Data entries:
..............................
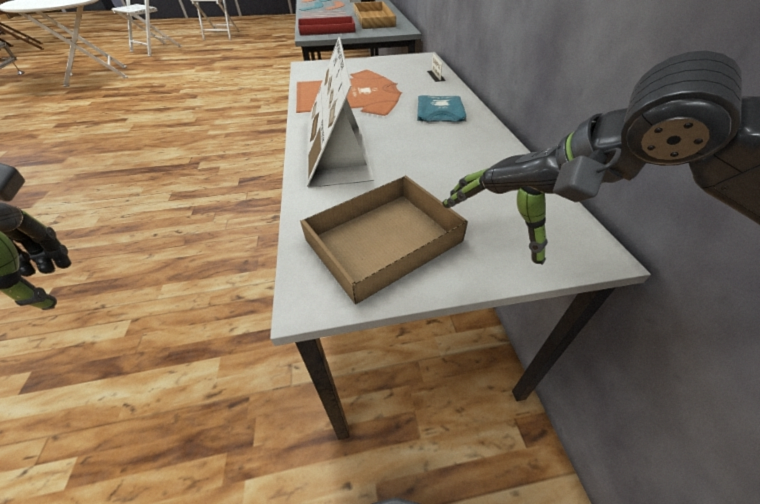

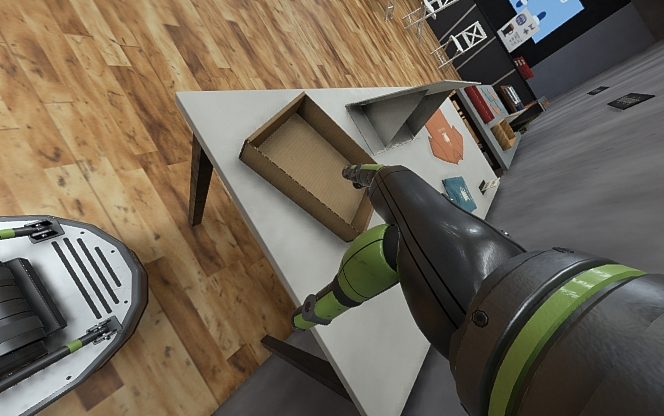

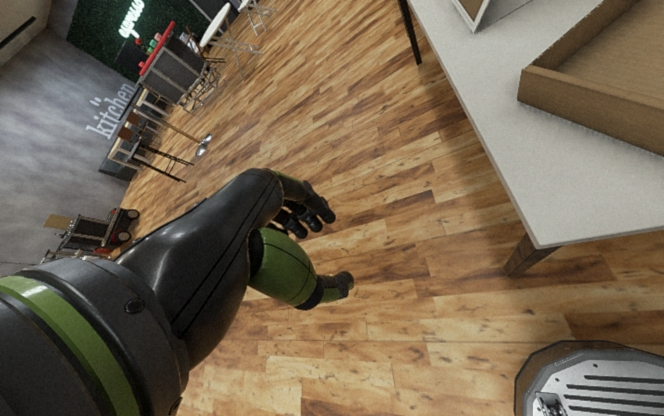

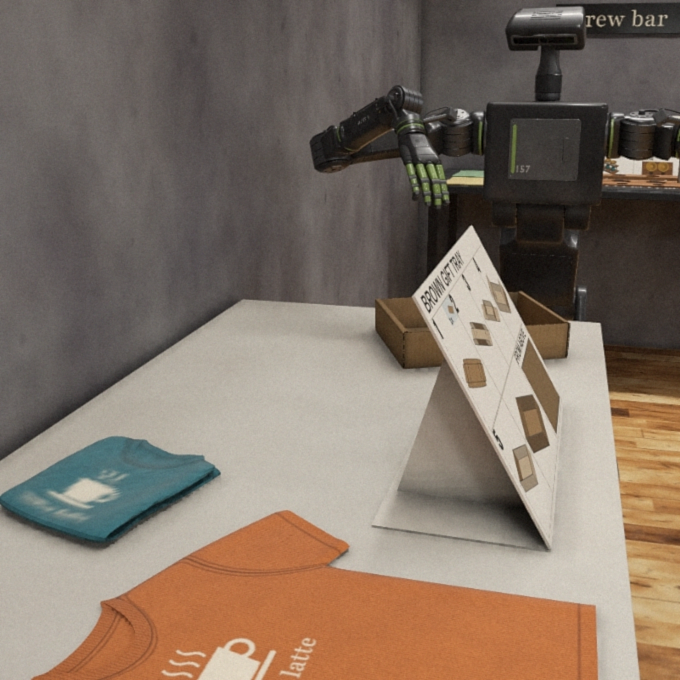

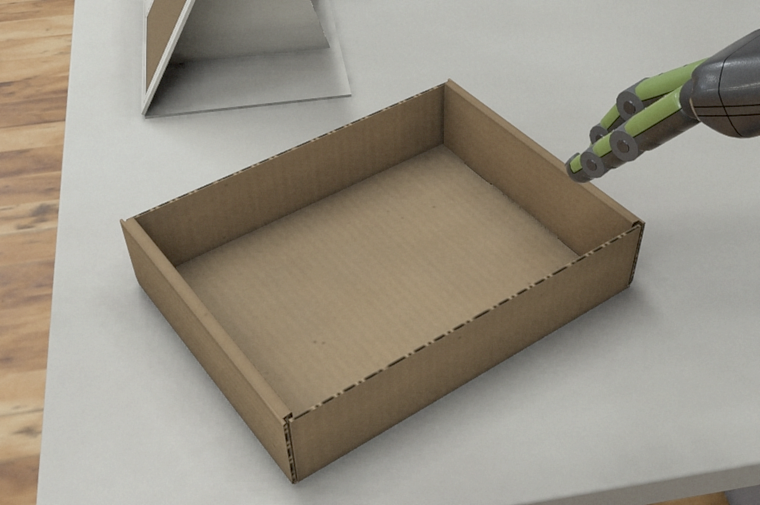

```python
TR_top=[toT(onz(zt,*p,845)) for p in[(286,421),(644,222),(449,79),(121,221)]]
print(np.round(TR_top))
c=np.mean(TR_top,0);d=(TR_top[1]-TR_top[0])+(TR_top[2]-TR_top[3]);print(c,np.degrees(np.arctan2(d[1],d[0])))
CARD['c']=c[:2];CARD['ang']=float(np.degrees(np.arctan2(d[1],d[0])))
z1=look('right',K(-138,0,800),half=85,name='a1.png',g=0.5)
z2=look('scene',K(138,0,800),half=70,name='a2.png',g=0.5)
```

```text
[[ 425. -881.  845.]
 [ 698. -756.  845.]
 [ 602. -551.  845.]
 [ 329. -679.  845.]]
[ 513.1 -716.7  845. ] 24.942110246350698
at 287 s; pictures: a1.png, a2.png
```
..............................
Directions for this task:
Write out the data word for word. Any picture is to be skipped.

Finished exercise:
```python
TR_top=[toT(onz(zt,*p,845)) for p in[(286,421),(644,222),(449,79),(121,221)]]
print(np.round(TR_top))
c=np.mean(TR_top,0);d=(TR_top[1]-TR_top[0])+(TR_top[2]-TR_top[3]);print(c,np.degrees(np.arctan2(d[1],d[0])))
CARD['c']=c[:2];CARD['ang']=float(np.degrees(np.arctan2(d[1],d[0])))
z1=look('right',K(-138,0,800),half=85,name='a1.png',g=0.5)
z2=look('scene',K(138,0,800),half=70,name='a2.png',g=0.5)
```

```text
[[ 425. -881.  845.]
 [ 698. -756.  845.]
 [ 602. -551.  845.]
 [ 329. -679.  845.]]
[ 513.1 -716.7  845. ] 24.942110246350698
at 287 s; pictures: a1.png, a2.png
```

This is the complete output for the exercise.